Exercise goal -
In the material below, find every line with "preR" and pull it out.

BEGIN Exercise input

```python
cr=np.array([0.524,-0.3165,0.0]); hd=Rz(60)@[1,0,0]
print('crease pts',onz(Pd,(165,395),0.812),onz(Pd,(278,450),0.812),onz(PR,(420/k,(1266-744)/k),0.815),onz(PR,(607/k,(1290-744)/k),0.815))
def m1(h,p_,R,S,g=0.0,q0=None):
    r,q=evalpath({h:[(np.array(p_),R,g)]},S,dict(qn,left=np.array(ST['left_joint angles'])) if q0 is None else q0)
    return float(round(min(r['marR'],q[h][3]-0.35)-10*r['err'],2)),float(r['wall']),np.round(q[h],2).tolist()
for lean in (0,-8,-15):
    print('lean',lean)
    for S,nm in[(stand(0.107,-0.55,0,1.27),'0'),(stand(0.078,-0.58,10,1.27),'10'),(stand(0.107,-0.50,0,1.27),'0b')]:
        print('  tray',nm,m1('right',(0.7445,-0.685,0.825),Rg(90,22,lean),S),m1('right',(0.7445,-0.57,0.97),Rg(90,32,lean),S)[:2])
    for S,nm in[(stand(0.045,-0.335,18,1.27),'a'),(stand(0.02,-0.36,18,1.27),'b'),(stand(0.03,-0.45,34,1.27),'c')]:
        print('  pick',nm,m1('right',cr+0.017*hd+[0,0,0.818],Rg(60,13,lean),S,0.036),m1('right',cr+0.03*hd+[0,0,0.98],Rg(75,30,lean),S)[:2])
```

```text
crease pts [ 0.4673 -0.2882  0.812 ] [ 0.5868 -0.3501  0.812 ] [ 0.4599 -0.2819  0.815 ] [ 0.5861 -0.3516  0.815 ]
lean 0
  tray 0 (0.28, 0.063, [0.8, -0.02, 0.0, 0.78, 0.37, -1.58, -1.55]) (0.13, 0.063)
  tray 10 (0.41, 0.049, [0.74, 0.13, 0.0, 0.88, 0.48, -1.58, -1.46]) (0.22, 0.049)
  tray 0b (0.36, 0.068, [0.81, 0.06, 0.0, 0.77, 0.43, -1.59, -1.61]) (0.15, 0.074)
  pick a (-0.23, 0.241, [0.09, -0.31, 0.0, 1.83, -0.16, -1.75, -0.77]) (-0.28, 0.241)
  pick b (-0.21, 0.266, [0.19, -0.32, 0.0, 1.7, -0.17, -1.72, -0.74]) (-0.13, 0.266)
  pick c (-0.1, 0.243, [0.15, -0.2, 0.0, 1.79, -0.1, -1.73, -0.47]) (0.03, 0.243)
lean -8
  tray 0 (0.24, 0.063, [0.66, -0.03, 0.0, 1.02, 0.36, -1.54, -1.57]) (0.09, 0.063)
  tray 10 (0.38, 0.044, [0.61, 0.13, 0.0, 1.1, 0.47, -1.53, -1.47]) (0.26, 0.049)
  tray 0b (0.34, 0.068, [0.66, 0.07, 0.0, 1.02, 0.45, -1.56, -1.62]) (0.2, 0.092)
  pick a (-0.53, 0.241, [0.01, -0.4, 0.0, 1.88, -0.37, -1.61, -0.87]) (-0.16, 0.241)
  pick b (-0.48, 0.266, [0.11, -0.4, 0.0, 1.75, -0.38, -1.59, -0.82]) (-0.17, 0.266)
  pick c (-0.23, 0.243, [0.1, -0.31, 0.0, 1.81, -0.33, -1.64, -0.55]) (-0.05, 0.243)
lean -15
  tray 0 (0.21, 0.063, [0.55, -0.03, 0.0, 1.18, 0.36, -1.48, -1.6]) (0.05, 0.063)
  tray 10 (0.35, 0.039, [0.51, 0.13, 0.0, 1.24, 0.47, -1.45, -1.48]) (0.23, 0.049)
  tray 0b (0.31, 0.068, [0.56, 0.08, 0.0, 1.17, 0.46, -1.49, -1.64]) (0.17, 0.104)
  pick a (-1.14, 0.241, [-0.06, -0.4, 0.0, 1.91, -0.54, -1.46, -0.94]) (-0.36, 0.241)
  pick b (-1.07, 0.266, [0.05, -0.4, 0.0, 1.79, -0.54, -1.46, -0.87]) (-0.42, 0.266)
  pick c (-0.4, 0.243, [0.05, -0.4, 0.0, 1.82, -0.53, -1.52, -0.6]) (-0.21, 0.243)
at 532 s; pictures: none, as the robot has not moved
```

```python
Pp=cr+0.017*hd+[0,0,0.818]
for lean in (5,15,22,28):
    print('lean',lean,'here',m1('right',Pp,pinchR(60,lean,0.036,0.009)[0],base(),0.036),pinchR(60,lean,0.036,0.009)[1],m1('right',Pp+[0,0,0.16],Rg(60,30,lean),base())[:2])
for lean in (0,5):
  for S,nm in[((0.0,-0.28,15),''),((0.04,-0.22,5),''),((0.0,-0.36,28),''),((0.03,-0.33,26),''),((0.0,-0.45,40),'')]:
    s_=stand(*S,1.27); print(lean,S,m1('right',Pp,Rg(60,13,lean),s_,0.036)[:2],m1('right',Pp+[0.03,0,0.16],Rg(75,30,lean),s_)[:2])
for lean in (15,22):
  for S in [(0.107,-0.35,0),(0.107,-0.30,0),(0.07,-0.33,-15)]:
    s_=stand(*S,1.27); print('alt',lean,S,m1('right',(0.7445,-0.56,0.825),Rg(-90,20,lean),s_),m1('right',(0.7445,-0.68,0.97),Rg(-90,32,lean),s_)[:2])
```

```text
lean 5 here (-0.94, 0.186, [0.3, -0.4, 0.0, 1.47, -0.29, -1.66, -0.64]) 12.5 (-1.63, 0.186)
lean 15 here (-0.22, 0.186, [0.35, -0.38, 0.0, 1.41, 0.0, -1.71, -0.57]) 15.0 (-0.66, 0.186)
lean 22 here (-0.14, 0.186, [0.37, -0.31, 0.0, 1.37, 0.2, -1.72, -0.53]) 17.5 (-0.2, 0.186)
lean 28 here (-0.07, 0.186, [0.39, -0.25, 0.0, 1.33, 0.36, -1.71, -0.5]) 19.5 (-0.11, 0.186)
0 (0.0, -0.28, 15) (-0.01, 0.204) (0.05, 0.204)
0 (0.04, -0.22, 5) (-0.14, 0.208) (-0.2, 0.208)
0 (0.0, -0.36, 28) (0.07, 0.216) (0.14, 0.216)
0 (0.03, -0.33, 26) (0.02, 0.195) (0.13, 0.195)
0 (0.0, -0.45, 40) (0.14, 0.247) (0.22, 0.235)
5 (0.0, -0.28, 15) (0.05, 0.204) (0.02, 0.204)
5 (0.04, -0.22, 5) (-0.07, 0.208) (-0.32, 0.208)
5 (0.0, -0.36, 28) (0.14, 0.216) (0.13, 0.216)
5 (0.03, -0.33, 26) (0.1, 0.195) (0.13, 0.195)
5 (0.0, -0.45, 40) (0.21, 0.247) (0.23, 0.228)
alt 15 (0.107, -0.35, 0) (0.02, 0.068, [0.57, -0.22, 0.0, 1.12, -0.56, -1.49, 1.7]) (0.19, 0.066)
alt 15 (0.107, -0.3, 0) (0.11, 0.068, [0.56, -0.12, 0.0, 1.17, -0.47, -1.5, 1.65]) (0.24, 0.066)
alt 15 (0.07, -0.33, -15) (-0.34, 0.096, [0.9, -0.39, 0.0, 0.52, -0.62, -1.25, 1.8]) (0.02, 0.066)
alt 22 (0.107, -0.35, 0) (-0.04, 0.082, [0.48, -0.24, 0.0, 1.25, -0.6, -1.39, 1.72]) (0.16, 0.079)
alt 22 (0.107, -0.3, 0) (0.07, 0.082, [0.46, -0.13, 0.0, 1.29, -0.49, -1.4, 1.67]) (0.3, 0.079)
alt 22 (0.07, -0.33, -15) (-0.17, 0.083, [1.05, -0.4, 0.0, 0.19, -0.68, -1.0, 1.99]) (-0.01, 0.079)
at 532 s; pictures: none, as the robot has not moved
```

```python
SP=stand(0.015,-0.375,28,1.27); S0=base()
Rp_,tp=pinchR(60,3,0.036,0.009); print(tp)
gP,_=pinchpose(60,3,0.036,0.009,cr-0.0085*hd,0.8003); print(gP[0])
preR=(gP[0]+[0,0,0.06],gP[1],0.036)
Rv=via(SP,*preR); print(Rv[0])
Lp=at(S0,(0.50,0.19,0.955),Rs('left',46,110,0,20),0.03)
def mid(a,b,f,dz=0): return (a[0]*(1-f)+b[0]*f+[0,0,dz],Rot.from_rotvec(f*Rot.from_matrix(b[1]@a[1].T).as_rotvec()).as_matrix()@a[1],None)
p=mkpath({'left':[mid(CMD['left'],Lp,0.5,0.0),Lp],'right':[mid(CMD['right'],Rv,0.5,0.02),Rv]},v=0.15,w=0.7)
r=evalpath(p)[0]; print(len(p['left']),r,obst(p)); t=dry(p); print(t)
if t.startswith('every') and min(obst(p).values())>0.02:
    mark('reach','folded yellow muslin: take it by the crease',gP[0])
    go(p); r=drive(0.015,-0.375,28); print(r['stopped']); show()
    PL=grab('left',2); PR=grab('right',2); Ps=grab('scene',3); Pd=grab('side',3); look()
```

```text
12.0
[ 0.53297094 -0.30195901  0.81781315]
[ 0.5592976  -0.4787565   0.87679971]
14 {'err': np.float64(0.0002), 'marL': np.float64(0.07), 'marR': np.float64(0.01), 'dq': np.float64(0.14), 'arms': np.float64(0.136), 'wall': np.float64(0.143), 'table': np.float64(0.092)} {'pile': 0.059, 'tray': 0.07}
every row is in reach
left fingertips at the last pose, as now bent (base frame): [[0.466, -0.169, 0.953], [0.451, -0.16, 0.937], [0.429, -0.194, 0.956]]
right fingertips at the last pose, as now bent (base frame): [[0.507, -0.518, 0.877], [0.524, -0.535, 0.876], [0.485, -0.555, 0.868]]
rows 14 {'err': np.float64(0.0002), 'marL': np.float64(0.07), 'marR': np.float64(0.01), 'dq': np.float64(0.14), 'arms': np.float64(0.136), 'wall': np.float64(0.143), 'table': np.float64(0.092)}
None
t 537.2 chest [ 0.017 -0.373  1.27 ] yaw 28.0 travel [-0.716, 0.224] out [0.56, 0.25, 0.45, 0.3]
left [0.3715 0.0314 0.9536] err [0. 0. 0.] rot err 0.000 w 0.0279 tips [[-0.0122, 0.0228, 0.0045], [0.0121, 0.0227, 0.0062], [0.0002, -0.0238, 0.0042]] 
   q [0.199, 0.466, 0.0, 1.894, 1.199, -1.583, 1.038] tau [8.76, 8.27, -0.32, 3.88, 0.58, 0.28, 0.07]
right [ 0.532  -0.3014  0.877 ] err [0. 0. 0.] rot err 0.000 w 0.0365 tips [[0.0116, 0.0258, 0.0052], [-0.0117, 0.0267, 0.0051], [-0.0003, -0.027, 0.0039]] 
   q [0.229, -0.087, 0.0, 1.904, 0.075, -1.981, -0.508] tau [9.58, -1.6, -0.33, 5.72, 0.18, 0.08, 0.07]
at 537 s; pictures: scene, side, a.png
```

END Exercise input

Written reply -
preR=(gP[0]+[0,0,0.06],gP[1],0.036)
Rv=via(SP,*preR); print(Rv[0])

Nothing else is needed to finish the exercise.